During April and May 2002, HSBC agreed to issue International SMC two
documentary letters of credit to finance its purchases of karaoke machines from
our factories. One letter of credit provides for advances of up to $200,000 per
draw, provided that the total drawings do not exceed $2 million. The other
letter of credit is for $1 million. These letters of credit expire on December
21, 2002 and November 30, 2002, respectively and our factories are the
beneficiaries. In June 2002, International SMC obtained a $1 million documentary
letter of credit from Fortis Bank, formerly known as Belgian Bank, Hong Kong, a
subsidiary of Generale Bank, Belgium. This letter of credit expires on December
6, 2002 and one of our factories is the beneficiary.

         International SMC also has use of a $500,000 credit facility from
Fortis Bank. This facility is a revolving line based upon drawing down a maximum
of 15% of the value of export letters of credit held by Fortis Bank. There is no
maturity date except that Fortis Bank reserves the right to revise the terms and
conditions at the Bank's discretion. The cost of this credit facility is the
U.S. Dollar prime rate plus 1.25%. Repayment of principal plus interest shall be
made upon negotiation of the export letters of credit, but not later than ninety
(90) days after the advance. This credit facility is not currently in use and
the terms are being renegotiated.

         As of March 31, 2002, we do not have any material commitments for
capital expenditures, other than (i) our obligation to make certain guaranteed
minimum royalty payments in the amount of $450,000 under our licensing agreement
with Nickelodeon, (ii) our lease for our warehouse space in California and (iii)
our purchases of inventory from certain factories in China. We also have
contractual obligations under our real estates leases in Florida, Hong Kong and
California. Except for the foregoing, we do not have any present commitment that
is likely to result in our liquidity increasing or decreasing in any material
way. In addition, except for the Company's need for additional capital to
finance inventory purchases, the Company knows of no trend, additional demand,
event or uncertainty that will result in, or that is reasonably likely to result
in, the Company's liquidity increasing or decreasing in any material way.
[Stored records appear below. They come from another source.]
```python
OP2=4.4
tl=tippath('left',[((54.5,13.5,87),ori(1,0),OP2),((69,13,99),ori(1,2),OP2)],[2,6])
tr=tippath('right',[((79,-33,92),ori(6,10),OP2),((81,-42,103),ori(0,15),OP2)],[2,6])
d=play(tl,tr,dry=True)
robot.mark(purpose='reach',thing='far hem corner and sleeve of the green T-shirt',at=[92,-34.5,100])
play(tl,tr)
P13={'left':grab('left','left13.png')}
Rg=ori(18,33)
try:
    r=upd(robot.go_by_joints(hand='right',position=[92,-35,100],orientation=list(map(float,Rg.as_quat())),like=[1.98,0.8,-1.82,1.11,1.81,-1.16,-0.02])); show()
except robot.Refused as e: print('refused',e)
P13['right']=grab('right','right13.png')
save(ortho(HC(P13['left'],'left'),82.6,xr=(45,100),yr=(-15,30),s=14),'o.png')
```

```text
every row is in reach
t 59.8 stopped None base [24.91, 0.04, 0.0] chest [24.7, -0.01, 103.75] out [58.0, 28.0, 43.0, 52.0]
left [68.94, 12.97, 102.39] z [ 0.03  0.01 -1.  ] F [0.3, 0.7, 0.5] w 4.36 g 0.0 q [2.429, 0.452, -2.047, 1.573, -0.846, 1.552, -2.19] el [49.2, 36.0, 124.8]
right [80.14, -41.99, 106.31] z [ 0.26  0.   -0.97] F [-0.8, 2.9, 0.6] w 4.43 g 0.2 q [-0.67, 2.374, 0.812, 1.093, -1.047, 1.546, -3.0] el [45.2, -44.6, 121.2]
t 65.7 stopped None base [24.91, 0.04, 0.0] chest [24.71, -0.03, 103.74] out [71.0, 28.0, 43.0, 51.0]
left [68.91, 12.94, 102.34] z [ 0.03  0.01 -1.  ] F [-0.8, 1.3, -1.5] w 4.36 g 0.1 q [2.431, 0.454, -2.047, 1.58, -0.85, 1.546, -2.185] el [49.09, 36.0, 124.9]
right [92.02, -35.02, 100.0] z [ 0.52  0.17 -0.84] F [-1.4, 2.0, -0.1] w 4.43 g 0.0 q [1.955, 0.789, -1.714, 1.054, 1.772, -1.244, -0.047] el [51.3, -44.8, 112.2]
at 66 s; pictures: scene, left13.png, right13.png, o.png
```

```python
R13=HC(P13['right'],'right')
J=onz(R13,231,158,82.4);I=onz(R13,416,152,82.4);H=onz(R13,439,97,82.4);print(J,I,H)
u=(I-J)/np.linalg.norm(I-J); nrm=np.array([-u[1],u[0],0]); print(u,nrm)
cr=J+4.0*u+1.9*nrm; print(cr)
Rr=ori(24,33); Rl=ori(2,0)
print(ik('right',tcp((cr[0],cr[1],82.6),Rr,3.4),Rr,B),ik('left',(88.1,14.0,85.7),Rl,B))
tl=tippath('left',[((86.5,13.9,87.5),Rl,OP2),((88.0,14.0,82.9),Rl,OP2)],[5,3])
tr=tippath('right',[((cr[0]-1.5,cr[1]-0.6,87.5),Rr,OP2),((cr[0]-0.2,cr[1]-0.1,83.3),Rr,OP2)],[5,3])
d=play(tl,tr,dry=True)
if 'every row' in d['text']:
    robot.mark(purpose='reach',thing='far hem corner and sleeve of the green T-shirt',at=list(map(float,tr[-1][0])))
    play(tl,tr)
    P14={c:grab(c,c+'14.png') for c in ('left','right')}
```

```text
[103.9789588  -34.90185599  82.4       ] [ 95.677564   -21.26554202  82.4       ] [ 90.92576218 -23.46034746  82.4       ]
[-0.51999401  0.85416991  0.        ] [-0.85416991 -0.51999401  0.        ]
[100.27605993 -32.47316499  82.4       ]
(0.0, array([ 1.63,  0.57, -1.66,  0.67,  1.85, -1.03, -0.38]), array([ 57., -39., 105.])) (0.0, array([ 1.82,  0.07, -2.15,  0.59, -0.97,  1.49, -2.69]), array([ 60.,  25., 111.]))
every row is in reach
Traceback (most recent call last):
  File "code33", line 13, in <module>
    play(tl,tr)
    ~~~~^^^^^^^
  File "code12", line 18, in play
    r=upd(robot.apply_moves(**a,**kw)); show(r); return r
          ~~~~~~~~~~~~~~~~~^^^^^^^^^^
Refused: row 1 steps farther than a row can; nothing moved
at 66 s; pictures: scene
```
                                       12
<PAGE>


EXCHANGE RATES

         We sell all of our products in U.S. dollars and pay for all of our
manufacturing costs in either U.S. or Hong Kong dollars. Operating expenses of
the Hong Kong office are paid in Hong Kong dollars. The exchange rate of the
Hong Kong dollar to the U.S. dollar has been fixed by the Hong Kong government
since 1983 at HK$7.80 to U.S.$1.00 and, accordingly, has not represented a
currency exchange risk to the U.S. dollar. We cannot assure you that the
exchange rate between the United States and Hong Kong currencies will continue
to be fixed or that exchange rate fluctuations will not have a material adverse
effect on our business, financial condition or results of operations.

SEASONAL AND QUARTERLY RESULTS

         Historically, the Company's operations have been seasonal, with the
highest net sales occurring in the second and third quarters (reflecting
increased orders for equipment and music merchandise during the Christmas
selling months) and to a lesser extent the first and fourth quarters of the
fiscal year. Sales in the Company's fiscal second and third quarter, combined,
accounted for approximately 81% of net sales in fiscal 2002 and 75% of net sales
in fiscal 2001.

         The Company's results of operations may also fluctuate from quarter to
quarter as a result of the amount and timing of orders placed and shipped to
customers, as well as other factors. The fulfillment of orders can therefore
significantly affect results of operations on a quarter-to-quarter basis.

INFLATION

         Inflation has not had a significant impact on the Company's operations.
The Company has historically passed any price increases on to its customers
since prices charged by the Company are generally not fixed by long-term
contracts.

CRITICAL ACCOUNTING POLICIES

         The U.S. Securities and Exchange Commission defines critical accounting
policies as "those that are both most important to the portrayal of a company's
financial condition and results, and require management's most difficult,
subjective or complex judgments, often as a result of the need to make estimates
about the effect of matters that are inherently uncertain". Preparation of our
financial statements involves the application of several such policies. These
policies include: estimates of accruals for product returns, the realizability
of the deferred tax asset, calculation of our allowance for doubtful accounts
and the Hong Kong income tax exemption.

         Accrual for product returns. We regularly receive requests from our
customers for product returns. Our accrual amount is based on historical
experience and is recorded as a reduction of sales and costs of sales and as a
liability equal to the resulting gross profit on the estimated returns. At March
31, 2002, the accrual was approximately $164,000.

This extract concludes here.